Hal ini pun disesalkan Anggota DPR RI asal Tana Toraja, Dr.Ir. Markus Nari M,Si.
Saat ditemui Fajar Media Center (FMC) usai mengikuti Pidato Kenegaraan Presiden, Selasa 16 Agustus 2016 di Kompleks Parlemen Senayan, Jakarta menjelaskan kenapa proyek bandara ini harus dituntaskan
Pertama, jika proyek bandara ini tidak diselesaikan akan sangat merugikan masyarakat Toraja. Baik dari segi sosial maupun material.
“Akibat pengerjaan bandara ini, masyarakat Toraja sudah terpecah belah antar bersaudara. Jadi harga mati harus diselesaikan agar perpecahan tersebut tidak terus menerus,” ujarnya.
Kedua, sejak awal dilakukan pengerjaan bandara tersebut, sebanyak 8 pimpinan SKPD di Pemda Tana Toraja harus menjalani hukuman pidana akibat terkendala kasus pembebesan lahan bandara.
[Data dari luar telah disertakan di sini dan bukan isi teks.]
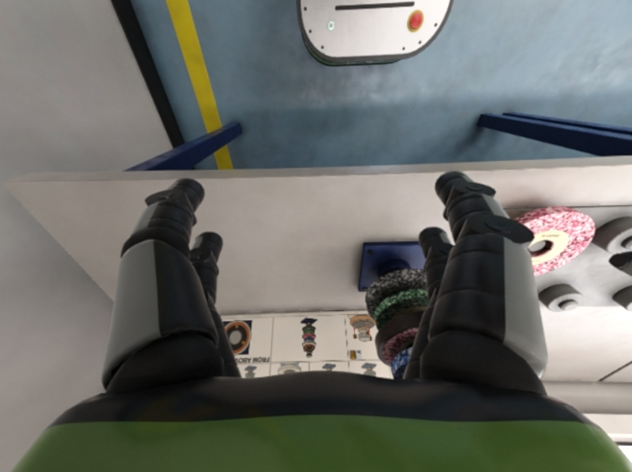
Ketiga, lahan bandara yang telah memakan 2 gunung. “Jadi untuk lahan bandara ini ada 2 gunung yang diratakan agar bisa mencapai panjang yang ditentukan. Jika tidak diselesaikan, maka masyarakat Toraja terancam terkena banjir bandang yang menghancurkan kampung-kampung sekitar bandara,” sebutnya.
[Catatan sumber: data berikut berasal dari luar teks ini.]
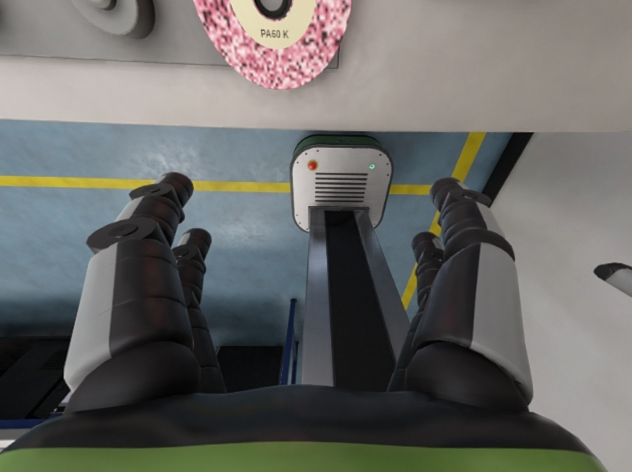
Keempat, Kementerian Perhubungan harus bertanggungjawab atas pengerjaan bandara Toraja. Pasalnya, sampai saat ini sebanyak Rp253 miliar APBN telah digelontorkan untuk pengerjaan bandara ini. “Pemerintah pusat (Kemenhub,red) harus bertanggungjawab atas ulah oknum-oknum dipusat yang dengan sengaja agar penyelesaian kegiatan bandara tidak berjalan,” jelasnya.
Hingga saat ini, lanjut Markus Nari, dirinya terus berjuang melakukan segala cara lobi-lobi hingga sampai ketingkat Wakil Presiden dan pihak yang berkepentingan agar pengerjaan Bandara Toraja terus dilanjutkan.
Sehingga, dengan adanya Bandara Toraja ini kedepan, kata Markus dapat mendukung sektor pariwisata di Tana Toraja dan Toraja Utara. “Minimal bandara ini nanti dapat didarati pesawat berbadan lebar,” sebutnya.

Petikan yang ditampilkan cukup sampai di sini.